[Haskell-cafe] Reader monad

Michael Lazarev lazarev.michael at gmail.com
Wed Dec 29 22:48:31 CET 2010


2010/12/29 michael rice <nowgate at yahoo.com>
> I had an "Aha!" moment and it all makes sense now. Just as the State monad can hold a generator (which can change) and pass it down a calculation chain, a Reader monad can hold an environment (which doesn't change) and pass it down a calculation chain. I was wondering how I could include a (global) house betting limit in that craps application I've been playing with (without passing it as a parameter) and it sounds like the Reader monad would be an ideal candidate. Correct? It also sounds like a job for monad transforms.

That is right. You need transformers if you want to have one value as
settings to read, other value as a state, and so on, and they must be
simultaneously accessible in some function.

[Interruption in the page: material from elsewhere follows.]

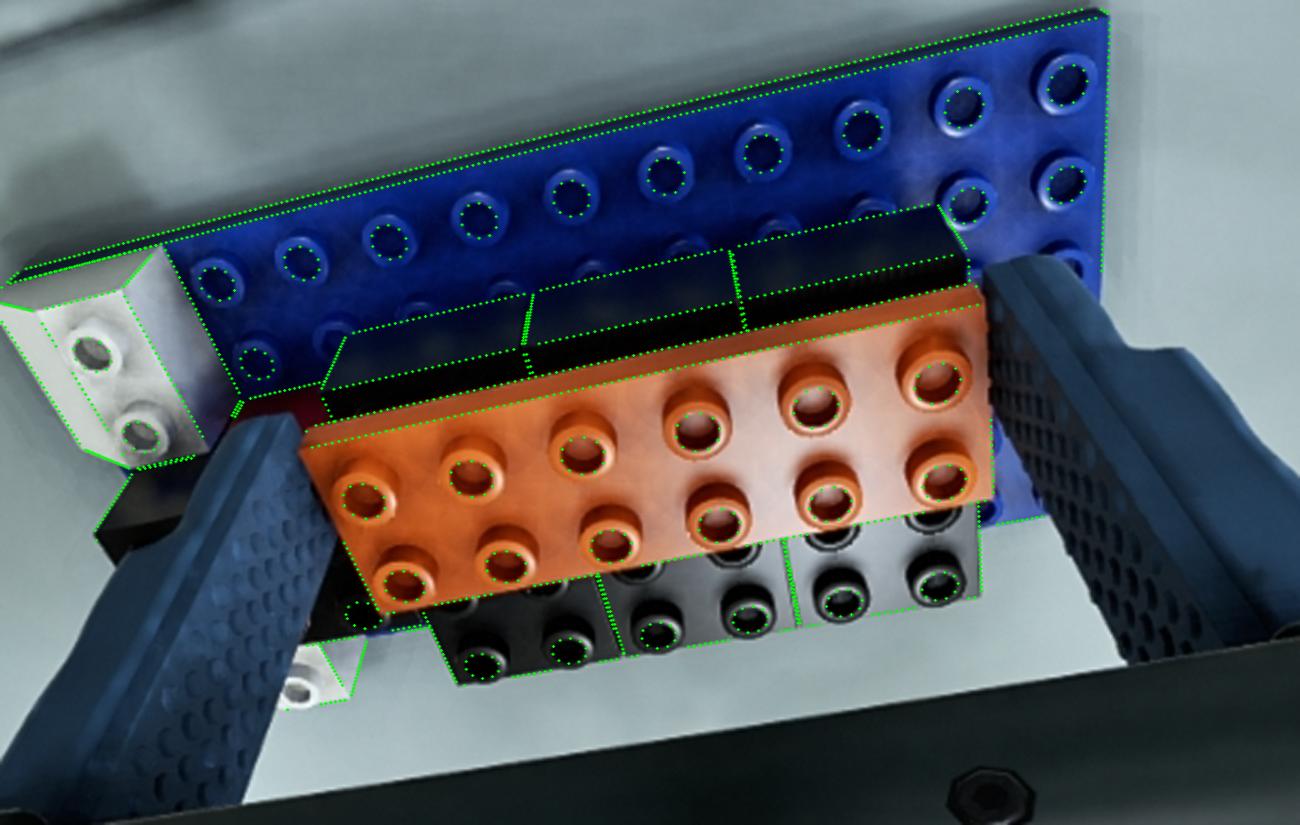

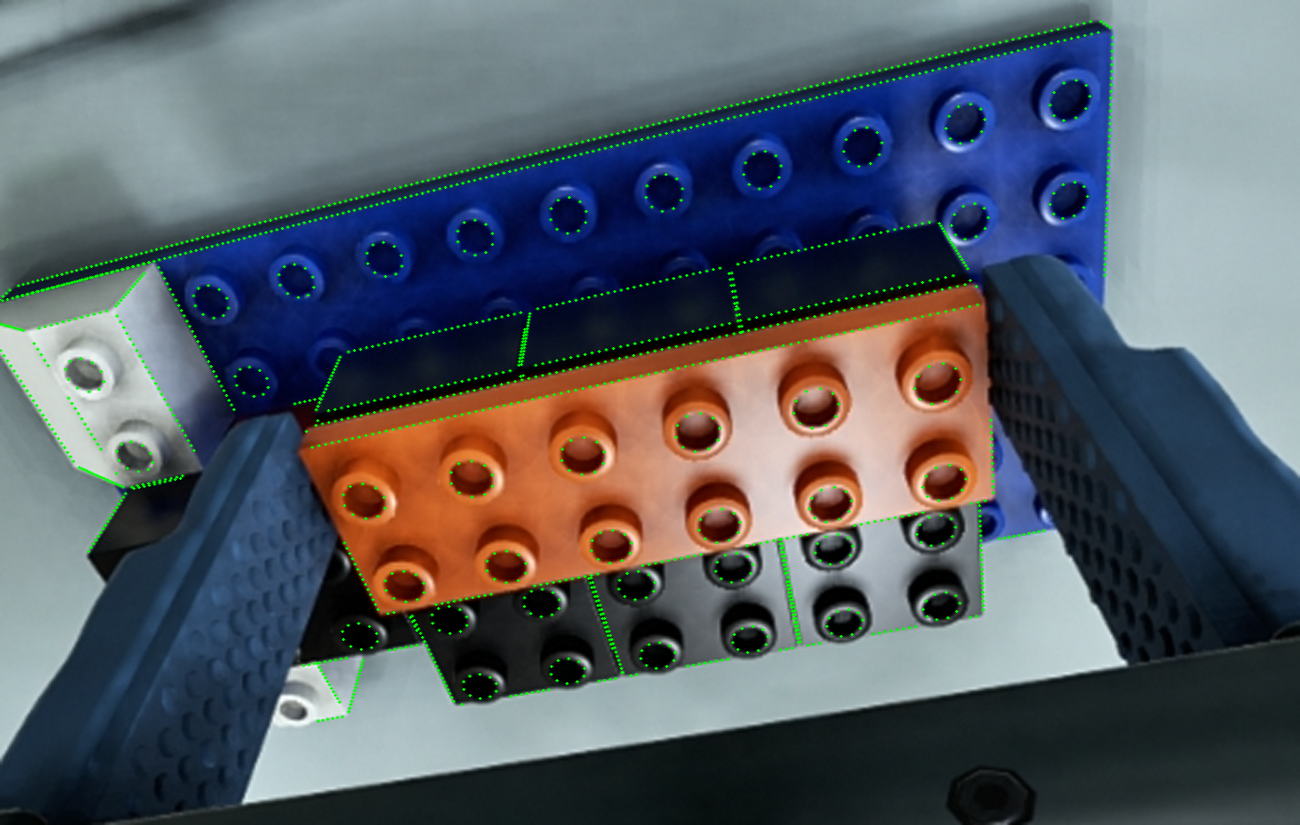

Or, for example, if you
want to build a sequence of IO actions by functions that share the
same environment.

After you said that you had an "Aha!" moment, I remembered how I had
something alike not very long ago. That was surprising event when I
ended up with some transformer stack written myself although just
several minutes ago I would consider this to be some dark wizardry.

When I was dealing with monads for the first time, I tried reading
source code and explanations. Soon I found that pure unapplied theory
was making such a dismal, depressing feeling on me that I was not able
to continue.

But some time after I was writing an application in Haskell. It was
real, and contrary to my previous theoretical studies the process was
much fun. I had good FP background at that time, and had no problem
writing everything in functional style. Since everything that can be
done with monads can also be done without them, I didn't use any monad
except IO (in main function :) ). Not that I especially avoided them,
I just didn't think about them.

And then I noticed that I constantly pass one same parameter to a lot
of functions. And then -- since I remembered the boring theory -- bam!
-- I introduced Reader into the code. And it worked. Which tempted me
to interweave Reader and Writer, and so on, and twenty minutes later I
had monstrosity that I only saw before in others' code: ReaderT
WriterT State .... and so on :)

So, good luck with your application!